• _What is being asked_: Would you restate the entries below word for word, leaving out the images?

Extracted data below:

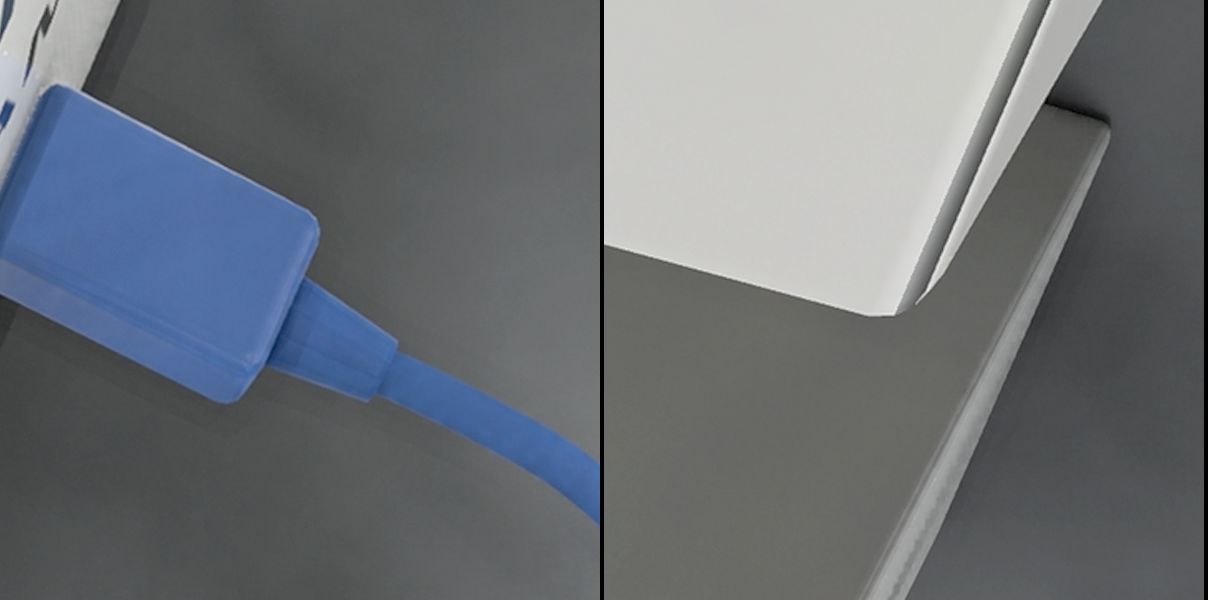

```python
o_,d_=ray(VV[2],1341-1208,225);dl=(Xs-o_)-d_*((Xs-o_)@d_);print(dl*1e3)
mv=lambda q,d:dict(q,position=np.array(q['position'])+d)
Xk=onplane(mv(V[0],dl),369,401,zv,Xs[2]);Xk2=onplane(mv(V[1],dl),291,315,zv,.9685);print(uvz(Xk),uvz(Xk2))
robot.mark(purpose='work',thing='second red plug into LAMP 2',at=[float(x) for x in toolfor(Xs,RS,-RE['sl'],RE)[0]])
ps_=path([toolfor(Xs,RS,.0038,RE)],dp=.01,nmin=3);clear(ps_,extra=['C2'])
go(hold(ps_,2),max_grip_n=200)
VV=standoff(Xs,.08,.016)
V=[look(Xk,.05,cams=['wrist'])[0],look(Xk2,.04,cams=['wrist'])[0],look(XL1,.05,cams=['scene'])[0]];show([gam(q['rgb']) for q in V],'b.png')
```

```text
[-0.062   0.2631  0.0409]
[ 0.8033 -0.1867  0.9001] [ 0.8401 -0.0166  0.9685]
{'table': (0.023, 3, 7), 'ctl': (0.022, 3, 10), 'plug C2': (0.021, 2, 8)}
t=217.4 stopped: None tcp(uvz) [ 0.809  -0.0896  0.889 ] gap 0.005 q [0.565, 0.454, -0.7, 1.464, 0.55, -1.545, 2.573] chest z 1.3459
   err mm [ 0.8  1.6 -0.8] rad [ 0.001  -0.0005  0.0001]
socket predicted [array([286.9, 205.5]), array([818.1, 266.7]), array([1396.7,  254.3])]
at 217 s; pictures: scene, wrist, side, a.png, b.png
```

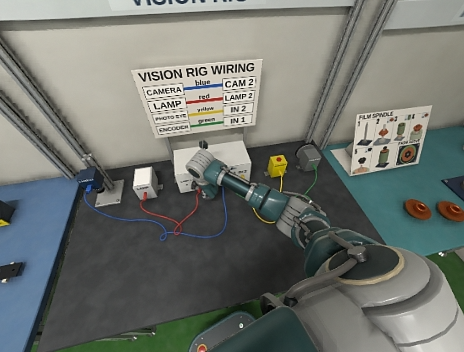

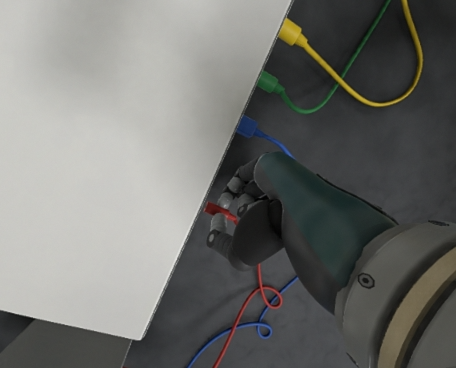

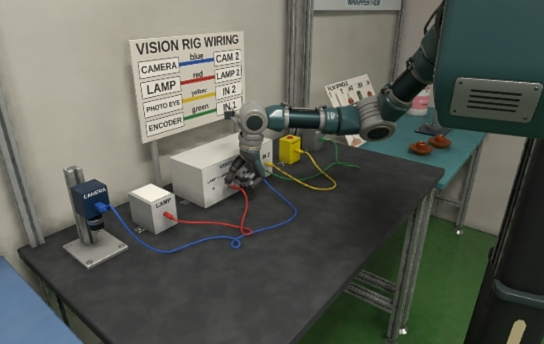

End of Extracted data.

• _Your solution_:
```python
o_,d_=ray(VV[2],1341-1208,225);dl=(Xs-o_)-d_*((Xs-o_)@d_);print(dl*1e3)
mv=lambda q,d:dict(q,position=np.array(q['position'])+d)
Xk=onplane(mv(V[0],dl),369,401,zv,Xs[2]);Xk2=onplane(mv(V[1],dl),291,315,zv,.9685);print(uvz(Xk),uvz(Xk2))
robot.mark(purpose='work',thing='second red plug into LAMP 2',at=[float(x) for x in toolfor(Xs,RS,-RE['sl'],RE)[0]])
ps_=path([toolfor(Xs,RS,.0038,RE)],dp=.01,nmin=3);clear(ps_,extra=['C2'])
go(hold(ps_,2),max_grip_n=200)
VV=standoff(Xs,.08,.016)
V=[look(Xk,.05,cams=['wrist'])[0],look(Xk2,.04,cams=['wrist'])[0],look(XL1,.05,cams=['scene'])[0]];show([gam(q['rgb']) for q in V],'b.png')
```

```text
[-0.062   0.2631  0.0409]
[ 0.8033 -0.1867  0.9001] [ 0.8401 -0.0166  0.9685]
{'table': (0.023, 3, 7), 'ctl': (0.022, 3, 10), 'plug C2': (0.021, 2, 8)}
t=217.4 stopped: None tcp(uvz) [ 0.809  -0.0896  0.889 ] gap 0.005 q [0.565, 0.454, -0.7, 1.464, 0.55, -1.545, 2.573] chest z 1.3459
   err mm [ 0.8  1.6 -0.8] rad [ 0.001  -0.0005  0.0001]
socket predicted [array([286.9, 205.5]), array([818.1, 266.7]), array([1396.7,  254.3])]
at 217 s; pictures: scene, wrist, side, a.png, b.png
```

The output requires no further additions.